Is Wellness Tourism the Future for Greece?

In Greece, with its hundreds of thermal springs, the creation of the right infrastructure can attract a multitude of visitors, generating large sums in revenue.

A turnover of more than a trillion dollars is expected to be recorded in the next five years by the global health and wellness tourism market. A small portion of this amount will be directed to Greece, which, despite being well endowed with beautiful nature landscapes, with dozens of thermal springs and an excellent bio climate, does not have the infrastructure – with a few exceptions – to attract and accommodate the millions of tourists who are prepared to pay handsomely for such services.

“In recent years, there has been a growing trend favoring natural remedies combined with physical and mental health care. This trend, a new way of life in industrial megacities, is leading to a shift towards wellness tourism, not only in Greece, but also abroad, where important spa towns are being modernized and developed and where specialized tourism programs are being executed. The new boom in therapeutic tourism internationally has not yet steered our country to build the essential specialized tourism proposal,” notes Konstantinos Koussoukis, professor of dermatology, lawyer and president of the Hellenic Academy of Medical Medicine. “Nature, apart from rare landscapes and special natural beauties, has also endowed Greece with springs offering vital therapeutic properties. Thermal baths are part of the country’s national abundance, and their healing properties have been known since ancient times.

The Spring of Aphrodite


Hippocrates, the father of medicine, studied and spoke about the healing properties of waters and can be considered the founder of the science of hydrotherapy. References to the life-giving and healing role of water are also abundant in mythology. From the accounts of ancient writers, we learn that the hero Hercules used to bathe in the spring of Thermopylae to regain his strength after every feat, Ivy, the goddess of youth, bathed in the healing waters of Patras to keep herself young, and the spring of Ypati was dedicated to the goddess Aphrodite.

Evidence of therapeutic baths can also be found in the Homeric epics, while in Classical Greece in general we know that baths were used for their therapeutic purposes. The Asclepieion of Epidaurus was the preeminent sanctuary of hydrology and hydrotherapy in pre-Hippocratic times, while the Asclepieion of Kos also had baths and fountains for hydrotherapy. The tradition and practice of thermal medicine and therapeutic baths was inherited and continued by the Romans and the Byzantine people (from whom the Ottomans were inspired by their hammam baths) and survives to this day.

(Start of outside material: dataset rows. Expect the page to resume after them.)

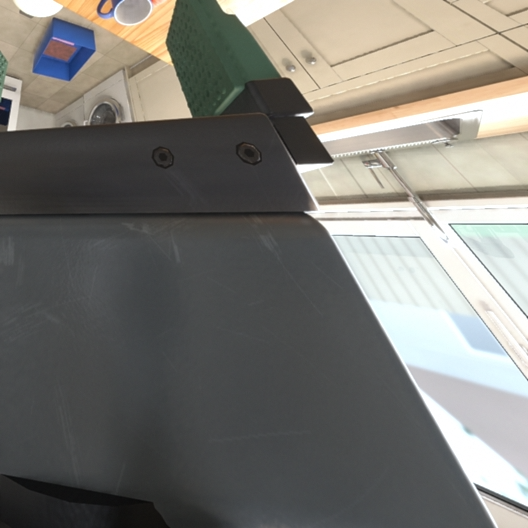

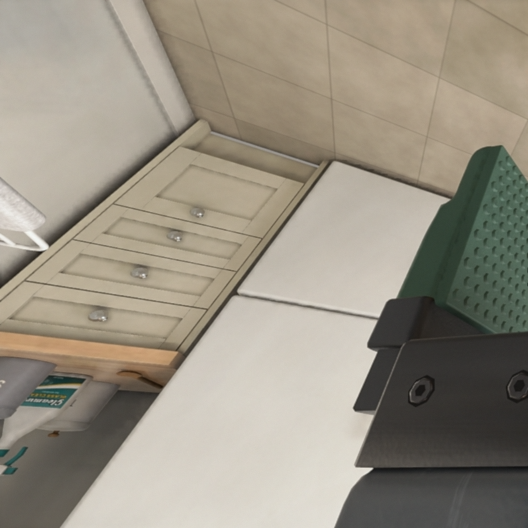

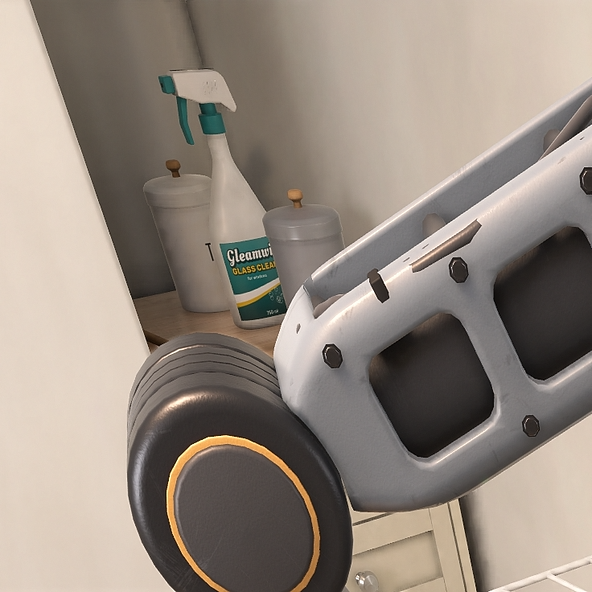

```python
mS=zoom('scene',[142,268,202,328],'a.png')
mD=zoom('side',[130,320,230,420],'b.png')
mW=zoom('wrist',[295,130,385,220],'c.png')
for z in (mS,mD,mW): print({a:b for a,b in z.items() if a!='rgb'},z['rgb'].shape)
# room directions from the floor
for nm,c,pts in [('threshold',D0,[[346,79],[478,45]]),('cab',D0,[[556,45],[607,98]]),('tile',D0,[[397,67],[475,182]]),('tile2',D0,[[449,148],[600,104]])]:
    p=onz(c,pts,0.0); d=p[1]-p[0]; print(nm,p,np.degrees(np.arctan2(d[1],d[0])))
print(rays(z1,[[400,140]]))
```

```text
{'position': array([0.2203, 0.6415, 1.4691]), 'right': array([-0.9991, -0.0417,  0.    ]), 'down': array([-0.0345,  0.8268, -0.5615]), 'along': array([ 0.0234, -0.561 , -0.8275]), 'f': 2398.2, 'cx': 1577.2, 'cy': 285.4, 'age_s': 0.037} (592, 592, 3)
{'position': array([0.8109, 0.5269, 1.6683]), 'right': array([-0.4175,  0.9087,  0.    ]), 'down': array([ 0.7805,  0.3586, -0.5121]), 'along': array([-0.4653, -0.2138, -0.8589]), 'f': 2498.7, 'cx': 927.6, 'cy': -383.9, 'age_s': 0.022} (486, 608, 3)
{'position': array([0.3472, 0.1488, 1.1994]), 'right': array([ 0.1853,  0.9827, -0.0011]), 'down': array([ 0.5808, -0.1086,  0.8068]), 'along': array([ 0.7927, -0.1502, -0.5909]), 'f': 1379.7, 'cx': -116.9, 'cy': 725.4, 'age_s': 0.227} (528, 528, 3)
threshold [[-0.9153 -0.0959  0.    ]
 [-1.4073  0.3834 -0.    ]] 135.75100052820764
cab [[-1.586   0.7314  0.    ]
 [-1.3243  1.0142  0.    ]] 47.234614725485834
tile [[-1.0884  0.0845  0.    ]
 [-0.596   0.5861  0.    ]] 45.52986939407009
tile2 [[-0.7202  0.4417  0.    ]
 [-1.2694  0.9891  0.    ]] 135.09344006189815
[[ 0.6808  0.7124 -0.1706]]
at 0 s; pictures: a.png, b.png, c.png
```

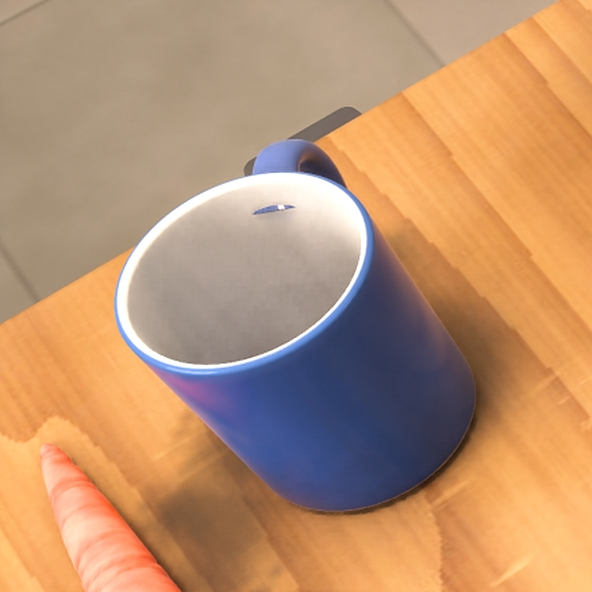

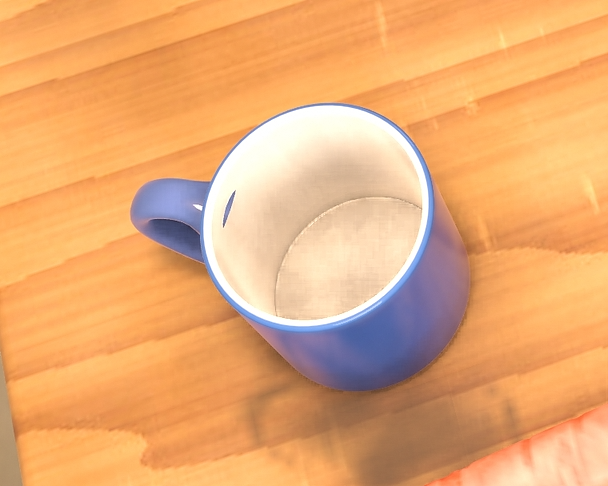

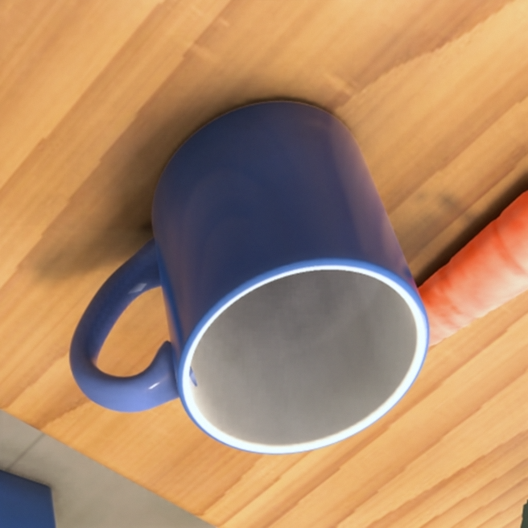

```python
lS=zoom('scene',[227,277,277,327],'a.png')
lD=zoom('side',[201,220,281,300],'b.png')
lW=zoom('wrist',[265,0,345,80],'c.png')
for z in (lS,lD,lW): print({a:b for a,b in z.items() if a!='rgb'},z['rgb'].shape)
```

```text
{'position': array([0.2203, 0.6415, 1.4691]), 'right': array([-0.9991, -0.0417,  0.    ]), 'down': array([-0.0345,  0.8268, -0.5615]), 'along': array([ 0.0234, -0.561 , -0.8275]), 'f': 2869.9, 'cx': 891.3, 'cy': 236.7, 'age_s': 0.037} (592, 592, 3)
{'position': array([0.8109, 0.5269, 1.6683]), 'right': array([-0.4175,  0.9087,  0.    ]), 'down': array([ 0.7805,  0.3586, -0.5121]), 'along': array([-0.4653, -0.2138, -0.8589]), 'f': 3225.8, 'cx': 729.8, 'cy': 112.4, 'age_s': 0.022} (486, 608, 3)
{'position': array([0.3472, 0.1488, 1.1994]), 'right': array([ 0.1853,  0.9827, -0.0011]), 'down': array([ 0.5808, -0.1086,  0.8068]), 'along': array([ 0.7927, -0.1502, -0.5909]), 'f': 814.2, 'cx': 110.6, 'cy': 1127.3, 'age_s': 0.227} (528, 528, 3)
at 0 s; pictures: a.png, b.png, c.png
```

“Thermal medicine emerged as a healing method that was complimentary to classical medicine. The therapeutic effect of thermal springs is owed to the chemical properties of the minerals and especially the trace elements contained in the thermal waters, in the form of dissolved salts and gases,” Kouskoukis notes. “The curative actions target diseases of the musculoskeletal, nervous, respiratory, cardiovascular, hematopoietic, gastrointestinal, urological and endocrine systems, as well as dermatological, otolaryngological, gynaecological, allergic and periodontal diseases,” he explains.

Target the Health Resorts

There are a whopping 750 hot springs in Greece, 82 of which are recognized as such, and only 15 have an operation certificate, according to data available to the president of the Academy of Thermal Medicine. Of the thermal springs that are recognized, most belong to municipalities, some to the State and a few are privately owned. “Greece has spas, but not modern health resorts, which is what high-income tourists are seeking,” he said. “As a result, the majority of their visitors come from domestic tourists and only 2-3% from abroad. There should be significant investments to substantially improve infrastructure and facilities and, most importantly, to combine spa tourism with alternative forms of tourism to achieve what is internationally defined as Wellness Tourism and in particular MediSpa services.”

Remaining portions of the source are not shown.